本特集ではこれまでデータを活用して、マーケティングをリアルタイム化することで、わずか3カ月で売り上げを倍増させたエルフィード(東京・中野)やコストを半減させながら来店率を1.4倍に高めたアディダス ジャパンなどの事例を紹介してきた。今日はリアルタイムマーケティングを実現するためのサービスやツールを選択するポイントを考察する。

2018年に日本でもサービス提供が相次ぎ群雄割拠の情勢になりそうなのがリアルタイムの動画配信で商品を売り込む「ライブコマース」だ。ベンチャー企業から、大手ネット企業までサービス提供が相次いでいる。
ライブコマースとはリアルタイムの動画配信、視聴者からのコメント機能、そしてECの機能を包含したサービスだ。配信者がリアルタイムの動画で商品を紹介しながら、コメント機能を通じて視聴者から寄せられる質問に回答するなどのコミュニケーションをする。紹介されている商品を欲しいと思えば、動画を見ながらすぐに購入できる。店頭の実演販売をネット上でも実現可能にするサービスとも言える。
新たな市場が過熱する中、先進的なマーケターなら他社に先駆けて利用することで知見をためて、本格的な普及に備えたいと考えるのではなかろうか。ただ、どのサービスを採用すべきか頭を悩ませることになりそうだ。
2つに大別できるライブコマース
サービス選びのポイントは、ライブコマースサービスの提供企業の成り立ちにヒントがある。1つはインフルエンサーマーケティングの支援事業者だ。従来はSNS上で影響力のあるインフルエンサーを通じて、広告主の商品やサービスの認知の拡大を支援してきた。そこに動画とECの機能を持つライブコマースを加えることで、直接的な販売支援までつなげることを狙う。起用したインフルエンサーのアカウントを通じて動画を配信して、フォロワーに売り込むのが基本的な利用法だ。単発的に商品を売り込むことを目的としたキャンペーン用途に向く。

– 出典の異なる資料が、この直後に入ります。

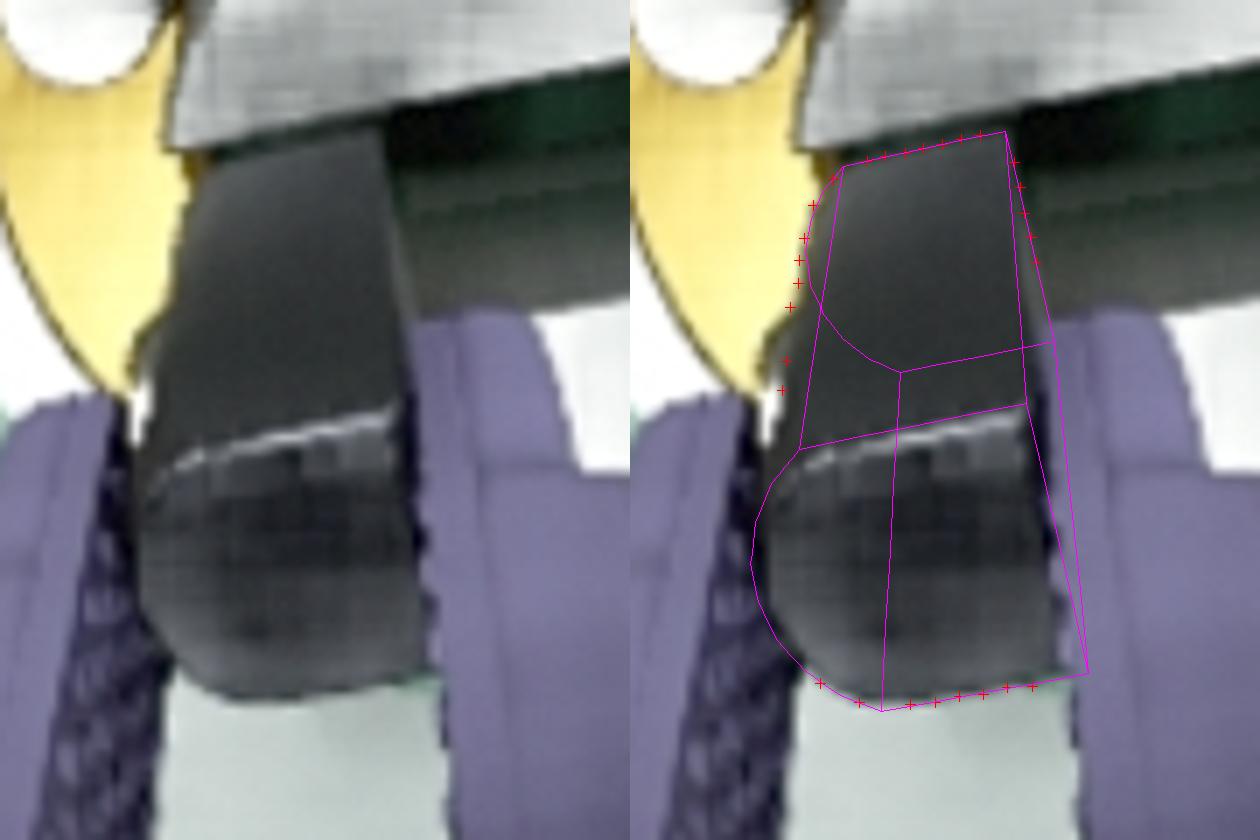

もう1つは、ECのモール事業者やフリーマーケットアプリ事業者が新たな販路として出店者にライブコマースを提供するケースだ。自社の公式EC店や公式アカウントを設置して商品を並べて定常的に商品を販売しながら、新商品発売のタイミングなどに応じて、都度ライブコマースを活用しながら顧客との関係性を強化してファン作りをしたい企業にうってつけだろう。
前者の代表例としては動画マーケティング支援事業のCandee(東京・港)の「Live Shop!(ライブショップ)」、Flatt(東京・渋谷)の「PinQul(ピンクル)」などが挙げられる。InstagramやYouTubeの流行によって、一般的には有名ではないが、数十万人から数百万人のフォロワーを持つインフルエンサーが誕生した。さらにそのインフルエンサーに続く存在として、数万人から数十万人のフォロワーを持つ「マイクロインフルエンサー」と呼ばれる存在が注目を集めている。